Eric Carrière, commentateur au CFC a aussi réagi sur la diffusion de la D1 par Canal + : « On a une énorme chance d'avoir le meilleur championnat au monde chez les femmes ! Le fait d'avoir de grandes joueuses étrangères qui viennent en D1 va forcément tirer les joueuses françaises vers le haut." Eric Carrière a également tenu à rappeler qu'il faudra "éviter certains pièges du football masculin" comme la problématique de l'argent et de la médiatisation, qui conduirait à donner "plus de travail aux coaches dans la gestion des egos".

 

« Le championnat de France va évoluer par rapport

à cela et va continuer de s'améliorer »

 

Si les problèmes d'égos sont encore loin du football féminin (la différence à ce sujet entre le foot masculin et féminin n'est plus à démontrer), qu'en est-il du niveau du championnat de France par rapport aux championnats étrangers ? Manon Guitard et Télénie Sissoko ont répondu avec beaucoup de franchise : "La D1 est quand même attractive selon moi, par rapport aux autres championnats, car elle attire beaucoup de joueuses étrangères. Les clubs comme Lyon, Montpellier ou Paris ça attirent forcément. Comparé à d'autres championnats je ne pourrais pas le dire, parce que je ne sais pas comment ça se passe ailleurs. Après je pense que le championnat espagnol se développe de plus en plus, comme le championnat de France, et ça se voit aussi au niveau de leurs résultats au niveau international, car les jeunes sont pas mal en Espagne, l'équipe senior également commence à progresser. A rappelé Manon Guitard. Après c'est sûr que la façon dont ça se passe, ça n'incite pas à ce que des clubs comme Rodez reste indéfiniment au plus haut niveau. Maintenant ça fait quand même 9 ans qu'on y est, on a encore envie d'y être, on travaille pour y perdurer et on fera tout pour y rester." a conclu Manon Guitard.

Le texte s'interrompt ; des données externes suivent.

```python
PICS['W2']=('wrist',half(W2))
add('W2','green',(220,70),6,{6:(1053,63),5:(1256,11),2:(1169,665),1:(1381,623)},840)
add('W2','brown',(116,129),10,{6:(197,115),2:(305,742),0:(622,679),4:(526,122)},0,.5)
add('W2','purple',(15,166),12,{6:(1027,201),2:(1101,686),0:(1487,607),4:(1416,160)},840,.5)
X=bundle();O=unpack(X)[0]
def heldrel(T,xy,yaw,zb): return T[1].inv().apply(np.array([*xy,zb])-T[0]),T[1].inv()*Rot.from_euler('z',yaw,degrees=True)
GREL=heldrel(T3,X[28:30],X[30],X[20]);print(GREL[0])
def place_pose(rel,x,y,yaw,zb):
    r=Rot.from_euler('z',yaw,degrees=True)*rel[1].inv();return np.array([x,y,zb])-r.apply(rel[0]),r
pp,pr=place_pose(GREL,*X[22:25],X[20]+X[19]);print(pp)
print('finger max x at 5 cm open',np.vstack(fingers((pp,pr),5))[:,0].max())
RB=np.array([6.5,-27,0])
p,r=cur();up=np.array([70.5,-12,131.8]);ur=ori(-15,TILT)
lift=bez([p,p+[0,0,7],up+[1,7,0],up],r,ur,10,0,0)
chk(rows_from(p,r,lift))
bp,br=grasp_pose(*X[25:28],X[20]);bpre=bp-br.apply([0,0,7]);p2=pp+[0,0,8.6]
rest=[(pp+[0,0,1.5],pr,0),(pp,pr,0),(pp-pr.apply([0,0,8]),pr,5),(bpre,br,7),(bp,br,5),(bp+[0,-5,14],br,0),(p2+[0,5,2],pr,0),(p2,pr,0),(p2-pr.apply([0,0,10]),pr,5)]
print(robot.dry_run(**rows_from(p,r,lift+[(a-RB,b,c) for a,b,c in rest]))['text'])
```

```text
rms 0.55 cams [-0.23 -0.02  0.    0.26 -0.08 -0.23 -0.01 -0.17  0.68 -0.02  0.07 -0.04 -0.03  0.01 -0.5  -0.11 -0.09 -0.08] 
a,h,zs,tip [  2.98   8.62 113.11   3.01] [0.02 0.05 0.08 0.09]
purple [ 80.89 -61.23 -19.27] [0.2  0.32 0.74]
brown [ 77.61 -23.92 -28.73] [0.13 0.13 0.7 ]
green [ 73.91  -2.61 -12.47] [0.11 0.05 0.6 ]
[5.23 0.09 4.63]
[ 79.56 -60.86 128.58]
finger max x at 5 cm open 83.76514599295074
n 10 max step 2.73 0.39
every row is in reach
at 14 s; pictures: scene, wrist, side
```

La capitaine du FC Fleury le pense également : "Oui ça fait partie de l'évolution du football et ça va commencer par là [avec la professionnalisation]. A un certain niveau je pense qu'on est un peu en retard. Mais je suppose que le championnat de France va évoluer par rapport à cela et va continuer de s'améliorer. Au vu des retombées médiatiques avec la présence de Canal, je pense que le niveau va s'élever et on va être obligés comme la Ligue Anglaise, de se professionnaliser complètement." "On a de la chance d'avoir des clubs professionnels et structurés comme Paris, Lyon et Montpellier et d'autres qui commencent vraiment à tendre vers ce professionnalisme, donc c'est bon signe, mais c'est vrai qu'il va falloir palier ce manque là, parce que c'est sûr que dans 2/3 ans si on arrive pas à faire ça, ils auront toujours un temps d'avance sur nous." a-t-elle expliqué pour conclure.